The case of Murdoch provides an acid test. As proprietor of the News of the World he could at least be expected to check any significant payments it was making, in order to ensure that his company was getting value for money. The evidence that he did so was the basis for ex–Labour Party leader Michael Foot accusing him of personal responsibility for an infamous defamation (“KGB: Foot Was Our Agent”)—namely, that he would personally have checked the payment made for the book serialization upon which the story was based. Several editors are on record confirming his routine practice of personally questioning their expenditures. That, after all, is what a good proprietor does or else delegates to a senior executive. Someone in authority must have asked what benefit was obtained from a six-figure payment to Glenn Mulcaire.

Mulcaire’s position is intriguing. The police have 11,000 pages of his notes relating to 4,000 possible hacking victims, but so far do not appear to have questioned him beyond his rifling of royal privacy back in 2006. Whether he is prepared to talk to police now is unclear—he cannot be required to answer their questions, and it has been reported that he is being financially supported by News Corp. Since he apparently knows where most of the bodies are buried, it is essential that he be required to answer questions—under oath, in public, and soon.

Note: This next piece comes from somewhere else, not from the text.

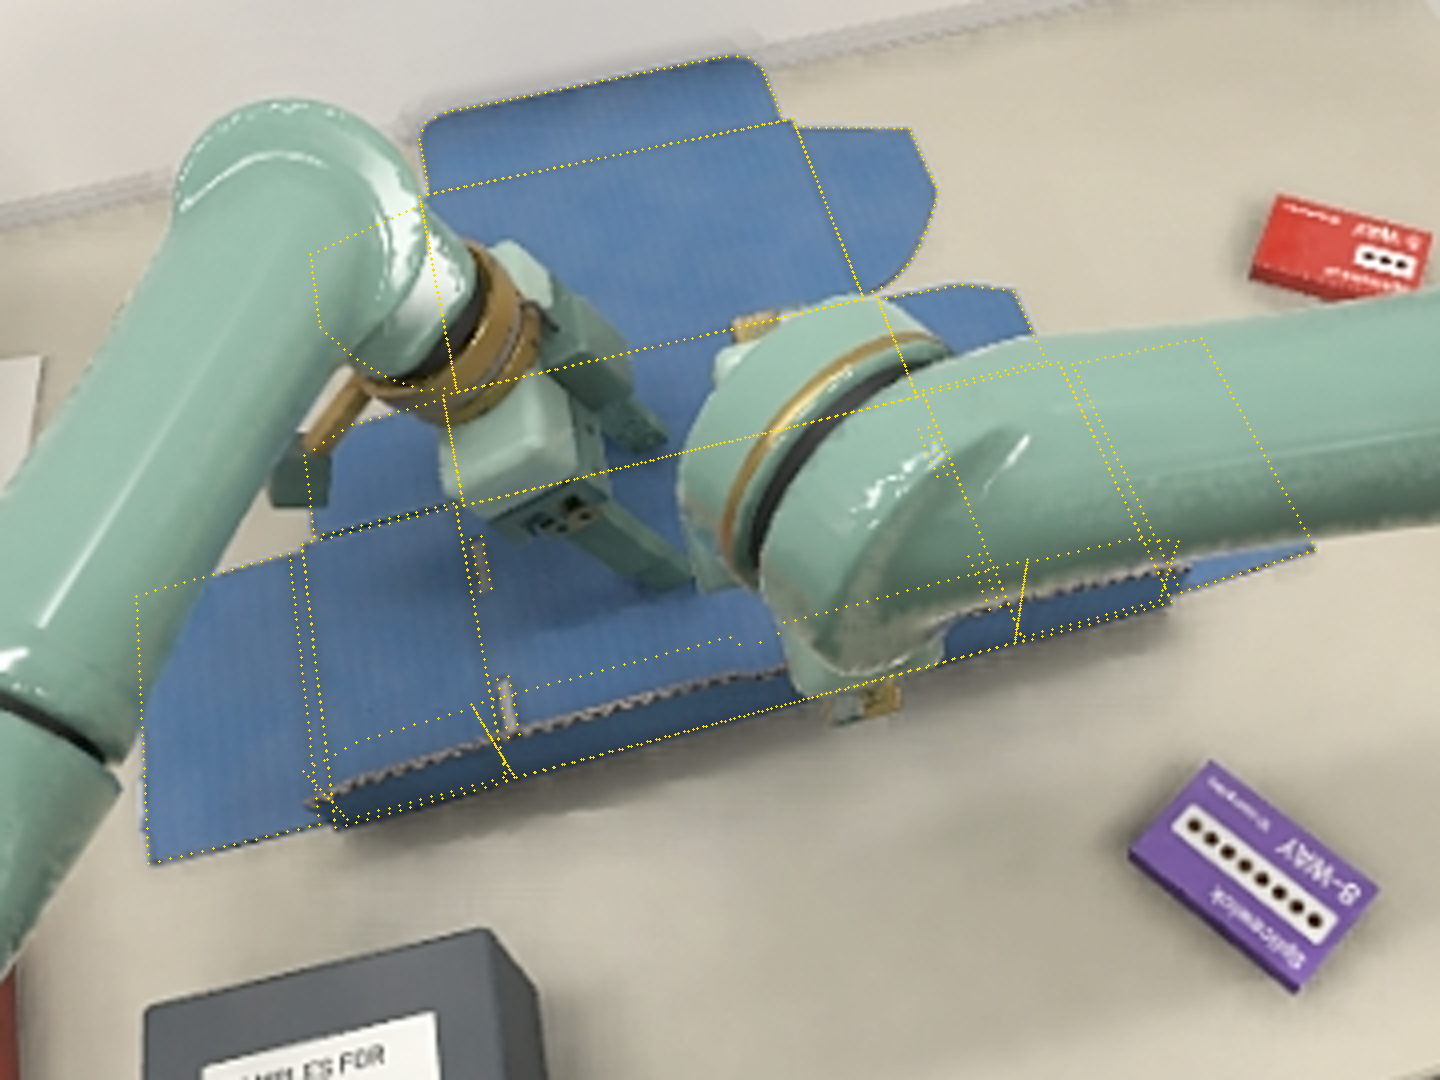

This can be achieved only by a judicial inquiry, under a recent statute that protects the position of suspects (by preventing any comment on criminal or civil liability) but endows the judge with full legal powers to obtain documents and to require Murdoch and Mulcaire to attend for public examination. If set up this week and armed with an effective team of counsel and investigators, it could begin public hearings in October and deliver a report by Easter. It would not necessarily damage News Corp., but would actually provide an element of fairness to its beleaguered journalists and executives, currently overwhelmed by spiraling allegations that they cannot effectively contest.

When Rupert Murdoch and Rebekah Brooks emerged on Monday from a restaurant to face the paps, their ear-to-ear grins looked insincere and rehearsed, and struck the wrong note. The hacking of phones of murder victims, the publishing of illegally obtained information about a disease afflicting Gordon and Sarah Brown’s baby, and the bribing of royal protection officers for information imperiling the queen’s security are not laughing matters, and there is said to be even worse yet to come.

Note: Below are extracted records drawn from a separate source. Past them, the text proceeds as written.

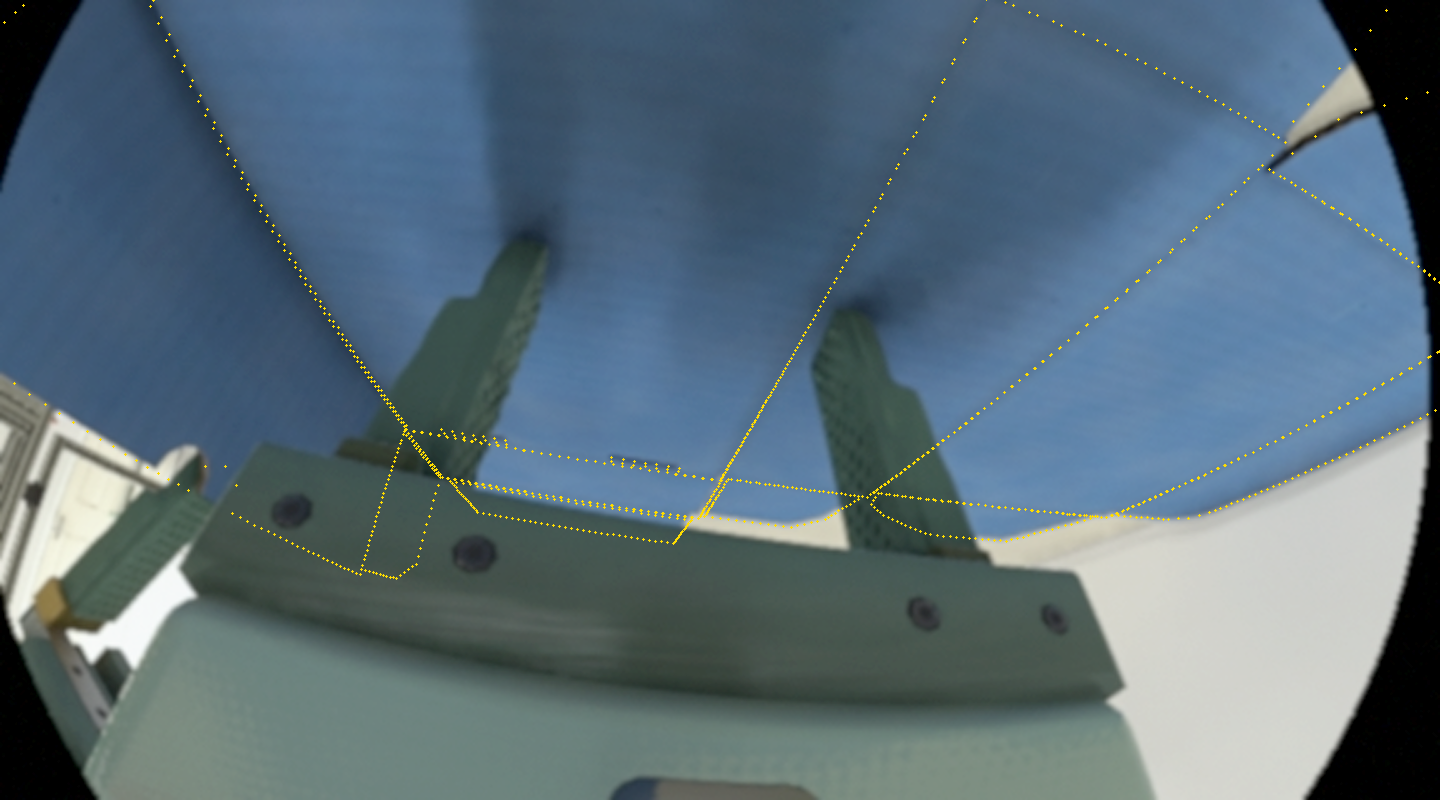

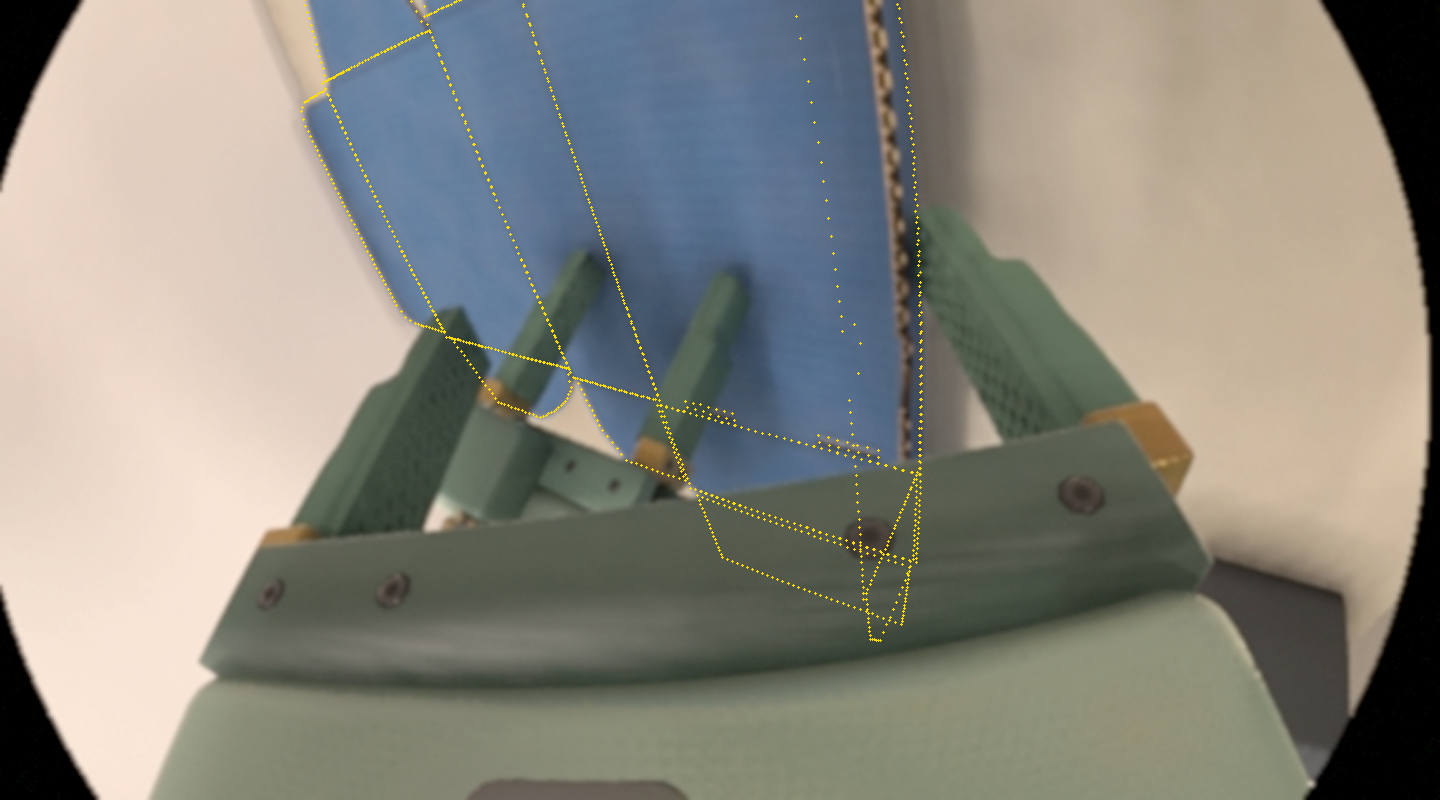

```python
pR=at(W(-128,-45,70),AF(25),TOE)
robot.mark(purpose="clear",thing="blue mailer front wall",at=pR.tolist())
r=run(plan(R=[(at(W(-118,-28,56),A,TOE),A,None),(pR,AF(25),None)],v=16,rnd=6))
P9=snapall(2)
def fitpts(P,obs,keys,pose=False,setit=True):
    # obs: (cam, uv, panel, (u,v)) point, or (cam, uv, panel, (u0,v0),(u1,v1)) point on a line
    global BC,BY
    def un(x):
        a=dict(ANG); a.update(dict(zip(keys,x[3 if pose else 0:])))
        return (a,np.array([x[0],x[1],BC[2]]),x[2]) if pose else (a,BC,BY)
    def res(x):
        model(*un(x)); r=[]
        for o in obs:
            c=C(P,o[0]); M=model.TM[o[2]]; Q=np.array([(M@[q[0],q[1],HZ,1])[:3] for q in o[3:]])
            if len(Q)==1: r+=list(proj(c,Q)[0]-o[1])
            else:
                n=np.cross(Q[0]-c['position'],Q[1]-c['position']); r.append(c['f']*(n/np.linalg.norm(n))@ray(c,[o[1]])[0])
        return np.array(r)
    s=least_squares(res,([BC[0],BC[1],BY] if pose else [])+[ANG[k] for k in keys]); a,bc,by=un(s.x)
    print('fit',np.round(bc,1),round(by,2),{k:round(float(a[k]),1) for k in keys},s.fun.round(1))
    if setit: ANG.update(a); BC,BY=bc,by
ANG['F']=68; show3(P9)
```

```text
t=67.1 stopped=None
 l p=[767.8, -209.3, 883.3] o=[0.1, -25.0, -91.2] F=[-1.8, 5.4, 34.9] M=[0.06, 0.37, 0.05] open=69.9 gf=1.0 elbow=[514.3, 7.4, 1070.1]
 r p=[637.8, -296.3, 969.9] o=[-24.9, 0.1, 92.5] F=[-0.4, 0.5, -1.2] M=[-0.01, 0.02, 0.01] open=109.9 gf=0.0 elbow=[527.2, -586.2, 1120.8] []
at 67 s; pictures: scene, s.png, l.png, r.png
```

Rupert and James Murdoch and Rebekah Brooks have been invited to testify to a parliamentary committee next Tuesday, but its M.P.s have no cross-examiner worthy of the name (unlike U.S. Senate committees) and no counsel or investigative resources. The trio do not have to accept the invitation from a committee of clod-hopping politicians that has already had the wool pulled over its eyes by News Corp. A judicial inquiry, however, has power to gather evidence, to summon the trio, and invigilate them properly and professionally. No other mechanism is available in the U.K. to establish the truth.